- Coordinates: 33°43′S 116°10′E﻿ / ﻿33.72°S 116.16°E
- Country: Australia
- State: Western Australia
- LGA: Shire of Donnybrook–Balingup;
- Location: 196 km (122 mi) from Perth; 64 km (40 mi) from Bunbury; 32 km (20 mi) from Donnybrook;

Government
- • State electorate: Collie-Preston;
- • Federal division: Forrest;

Area
- • Total: 178 km^{2} (69 sq mi)

Population
- • Total: 18 (SAL 2021)
- Postcode: 6243
Localities around Wilga West
| Noggerup | Noggerup | Wilga |
| Grimwade | Wilga West | Wilga |
| Balingup | Catterick | Benjinup |

= Wilga West, Western Australia =

Locality in the Shire of Donnybrook–Balingup, Western Australia

Wilga West is a rural, heavily forested locality of the Shire of Donnybrook–Balingup in the South West region of Western Australia.

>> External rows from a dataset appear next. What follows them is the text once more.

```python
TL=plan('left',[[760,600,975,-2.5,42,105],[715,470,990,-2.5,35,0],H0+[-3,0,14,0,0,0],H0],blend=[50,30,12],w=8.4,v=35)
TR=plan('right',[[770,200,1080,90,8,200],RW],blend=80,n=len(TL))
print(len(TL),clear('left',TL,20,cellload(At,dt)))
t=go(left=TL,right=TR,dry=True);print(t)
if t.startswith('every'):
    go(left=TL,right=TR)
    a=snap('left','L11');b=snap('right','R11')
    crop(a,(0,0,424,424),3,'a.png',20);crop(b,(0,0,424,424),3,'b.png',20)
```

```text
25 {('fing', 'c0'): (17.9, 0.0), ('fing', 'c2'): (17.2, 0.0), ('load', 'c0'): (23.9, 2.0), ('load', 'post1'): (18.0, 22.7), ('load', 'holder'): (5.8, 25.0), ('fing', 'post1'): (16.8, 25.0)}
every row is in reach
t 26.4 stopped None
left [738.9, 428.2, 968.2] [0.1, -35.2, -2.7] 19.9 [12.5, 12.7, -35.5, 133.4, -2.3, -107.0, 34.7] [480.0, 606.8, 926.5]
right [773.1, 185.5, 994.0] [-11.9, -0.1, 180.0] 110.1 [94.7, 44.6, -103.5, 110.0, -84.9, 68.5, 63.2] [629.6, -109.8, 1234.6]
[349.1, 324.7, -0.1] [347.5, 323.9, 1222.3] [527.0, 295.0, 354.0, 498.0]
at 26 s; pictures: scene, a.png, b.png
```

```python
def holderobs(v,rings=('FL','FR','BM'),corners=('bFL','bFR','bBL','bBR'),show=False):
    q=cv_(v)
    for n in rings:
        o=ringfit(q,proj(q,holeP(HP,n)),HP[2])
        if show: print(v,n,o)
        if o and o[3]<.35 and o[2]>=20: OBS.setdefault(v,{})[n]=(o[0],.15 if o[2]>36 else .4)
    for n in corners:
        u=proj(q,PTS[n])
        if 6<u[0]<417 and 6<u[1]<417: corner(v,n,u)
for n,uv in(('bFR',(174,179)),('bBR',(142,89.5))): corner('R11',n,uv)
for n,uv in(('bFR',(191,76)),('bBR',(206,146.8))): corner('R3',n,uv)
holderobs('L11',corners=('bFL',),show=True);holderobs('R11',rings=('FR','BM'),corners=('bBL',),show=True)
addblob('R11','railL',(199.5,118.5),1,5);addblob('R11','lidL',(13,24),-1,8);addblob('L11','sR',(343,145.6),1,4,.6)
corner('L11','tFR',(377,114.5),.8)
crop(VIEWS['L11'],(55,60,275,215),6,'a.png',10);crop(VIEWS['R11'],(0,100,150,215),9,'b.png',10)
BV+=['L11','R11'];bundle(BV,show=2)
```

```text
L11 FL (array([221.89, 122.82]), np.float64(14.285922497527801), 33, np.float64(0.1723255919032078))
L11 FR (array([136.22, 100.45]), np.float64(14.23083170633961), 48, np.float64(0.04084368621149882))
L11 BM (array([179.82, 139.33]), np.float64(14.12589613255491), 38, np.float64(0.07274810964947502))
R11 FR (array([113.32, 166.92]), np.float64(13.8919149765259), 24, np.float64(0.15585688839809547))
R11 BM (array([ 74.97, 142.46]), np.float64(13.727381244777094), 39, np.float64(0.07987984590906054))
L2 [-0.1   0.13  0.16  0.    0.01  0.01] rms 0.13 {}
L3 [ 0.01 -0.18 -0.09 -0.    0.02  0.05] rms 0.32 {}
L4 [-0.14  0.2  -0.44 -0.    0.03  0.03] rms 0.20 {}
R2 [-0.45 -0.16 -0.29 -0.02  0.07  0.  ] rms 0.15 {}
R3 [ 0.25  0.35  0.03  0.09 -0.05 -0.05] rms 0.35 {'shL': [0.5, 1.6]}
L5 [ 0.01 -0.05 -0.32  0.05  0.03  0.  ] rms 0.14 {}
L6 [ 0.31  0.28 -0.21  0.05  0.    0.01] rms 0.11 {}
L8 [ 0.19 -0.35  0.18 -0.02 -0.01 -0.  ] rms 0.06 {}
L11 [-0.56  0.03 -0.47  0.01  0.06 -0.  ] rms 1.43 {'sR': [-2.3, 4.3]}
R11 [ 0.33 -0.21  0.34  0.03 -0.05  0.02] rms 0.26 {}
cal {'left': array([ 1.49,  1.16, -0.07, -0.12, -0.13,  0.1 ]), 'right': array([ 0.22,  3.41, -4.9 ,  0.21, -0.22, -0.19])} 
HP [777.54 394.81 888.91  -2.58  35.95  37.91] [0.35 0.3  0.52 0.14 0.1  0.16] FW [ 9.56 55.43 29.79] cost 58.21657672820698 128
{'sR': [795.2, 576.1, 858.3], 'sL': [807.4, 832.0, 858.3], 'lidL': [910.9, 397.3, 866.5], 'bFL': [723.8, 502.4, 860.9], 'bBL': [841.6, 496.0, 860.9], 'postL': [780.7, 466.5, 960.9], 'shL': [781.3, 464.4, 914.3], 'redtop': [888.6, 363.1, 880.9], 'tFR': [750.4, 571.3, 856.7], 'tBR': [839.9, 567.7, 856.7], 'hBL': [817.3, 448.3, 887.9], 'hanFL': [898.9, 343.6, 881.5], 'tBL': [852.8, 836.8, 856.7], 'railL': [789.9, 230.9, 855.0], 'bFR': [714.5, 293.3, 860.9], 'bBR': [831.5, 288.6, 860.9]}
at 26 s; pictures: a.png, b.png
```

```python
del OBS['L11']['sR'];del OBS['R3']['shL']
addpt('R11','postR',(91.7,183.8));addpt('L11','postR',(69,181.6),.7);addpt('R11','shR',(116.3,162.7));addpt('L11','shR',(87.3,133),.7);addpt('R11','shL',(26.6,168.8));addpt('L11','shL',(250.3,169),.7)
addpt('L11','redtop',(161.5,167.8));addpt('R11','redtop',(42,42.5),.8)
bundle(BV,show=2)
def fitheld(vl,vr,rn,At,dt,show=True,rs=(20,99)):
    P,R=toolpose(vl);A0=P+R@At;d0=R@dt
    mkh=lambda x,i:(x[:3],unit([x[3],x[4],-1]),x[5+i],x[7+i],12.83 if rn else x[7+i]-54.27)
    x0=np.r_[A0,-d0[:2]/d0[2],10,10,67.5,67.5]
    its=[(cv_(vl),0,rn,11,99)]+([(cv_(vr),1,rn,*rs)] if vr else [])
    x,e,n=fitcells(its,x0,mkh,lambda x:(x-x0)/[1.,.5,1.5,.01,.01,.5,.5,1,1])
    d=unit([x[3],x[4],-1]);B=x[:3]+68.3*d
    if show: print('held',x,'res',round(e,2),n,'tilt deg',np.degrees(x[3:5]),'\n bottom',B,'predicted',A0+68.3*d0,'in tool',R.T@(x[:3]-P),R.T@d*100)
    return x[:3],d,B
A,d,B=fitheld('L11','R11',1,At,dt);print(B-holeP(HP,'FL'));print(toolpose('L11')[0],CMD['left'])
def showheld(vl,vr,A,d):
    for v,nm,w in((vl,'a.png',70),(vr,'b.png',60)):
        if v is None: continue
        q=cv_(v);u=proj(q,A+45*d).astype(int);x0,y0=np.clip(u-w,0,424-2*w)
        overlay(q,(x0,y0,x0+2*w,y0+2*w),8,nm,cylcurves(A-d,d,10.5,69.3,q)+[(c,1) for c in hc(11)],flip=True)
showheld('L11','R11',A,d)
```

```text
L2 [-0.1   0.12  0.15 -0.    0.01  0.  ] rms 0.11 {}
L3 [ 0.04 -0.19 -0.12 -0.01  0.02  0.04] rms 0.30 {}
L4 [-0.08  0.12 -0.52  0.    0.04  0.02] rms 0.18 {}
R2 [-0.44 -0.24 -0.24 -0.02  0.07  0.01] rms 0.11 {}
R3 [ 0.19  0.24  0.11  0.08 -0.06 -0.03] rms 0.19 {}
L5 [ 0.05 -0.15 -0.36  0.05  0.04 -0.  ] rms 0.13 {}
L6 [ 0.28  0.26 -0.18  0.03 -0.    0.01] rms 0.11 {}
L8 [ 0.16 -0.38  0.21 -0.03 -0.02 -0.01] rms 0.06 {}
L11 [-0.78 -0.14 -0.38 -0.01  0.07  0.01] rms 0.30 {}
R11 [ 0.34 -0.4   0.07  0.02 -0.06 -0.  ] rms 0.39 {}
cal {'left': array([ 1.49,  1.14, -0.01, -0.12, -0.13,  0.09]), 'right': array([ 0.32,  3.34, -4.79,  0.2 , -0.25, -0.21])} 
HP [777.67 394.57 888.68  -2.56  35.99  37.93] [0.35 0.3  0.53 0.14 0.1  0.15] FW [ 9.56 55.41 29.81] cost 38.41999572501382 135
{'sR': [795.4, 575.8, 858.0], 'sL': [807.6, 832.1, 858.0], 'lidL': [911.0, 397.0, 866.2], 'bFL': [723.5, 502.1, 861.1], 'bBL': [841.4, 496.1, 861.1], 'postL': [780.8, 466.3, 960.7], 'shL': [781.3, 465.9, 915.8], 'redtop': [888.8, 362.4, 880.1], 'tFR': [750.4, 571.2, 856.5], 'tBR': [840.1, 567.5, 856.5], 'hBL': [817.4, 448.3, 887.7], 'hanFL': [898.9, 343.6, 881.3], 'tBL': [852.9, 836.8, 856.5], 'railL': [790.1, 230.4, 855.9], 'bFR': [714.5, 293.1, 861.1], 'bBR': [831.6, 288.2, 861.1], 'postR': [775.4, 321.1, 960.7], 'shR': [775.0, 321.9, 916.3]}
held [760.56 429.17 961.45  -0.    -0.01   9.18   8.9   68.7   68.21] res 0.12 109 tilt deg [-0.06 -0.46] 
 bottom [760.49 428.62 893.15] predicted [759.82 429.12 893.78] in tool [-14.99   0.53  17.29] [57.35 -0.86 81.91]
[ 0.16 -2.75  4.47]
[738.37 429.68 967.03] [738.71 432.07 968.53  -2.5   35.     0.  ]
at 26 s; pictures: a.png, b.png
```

The town of Wilga, located east of the locality, was established as a railway siding in 1909 and gazetted as a town in 1915. The name Wilga is of Aboriginal origin and may come from the near-by Wilgee Spring. Wilgee is the name for the red ochre worn for ceremonies.

Wilga West and the Shire of Donnybrook–Balingup are located on the traditional land of the Wardandi people of the Noongar nation.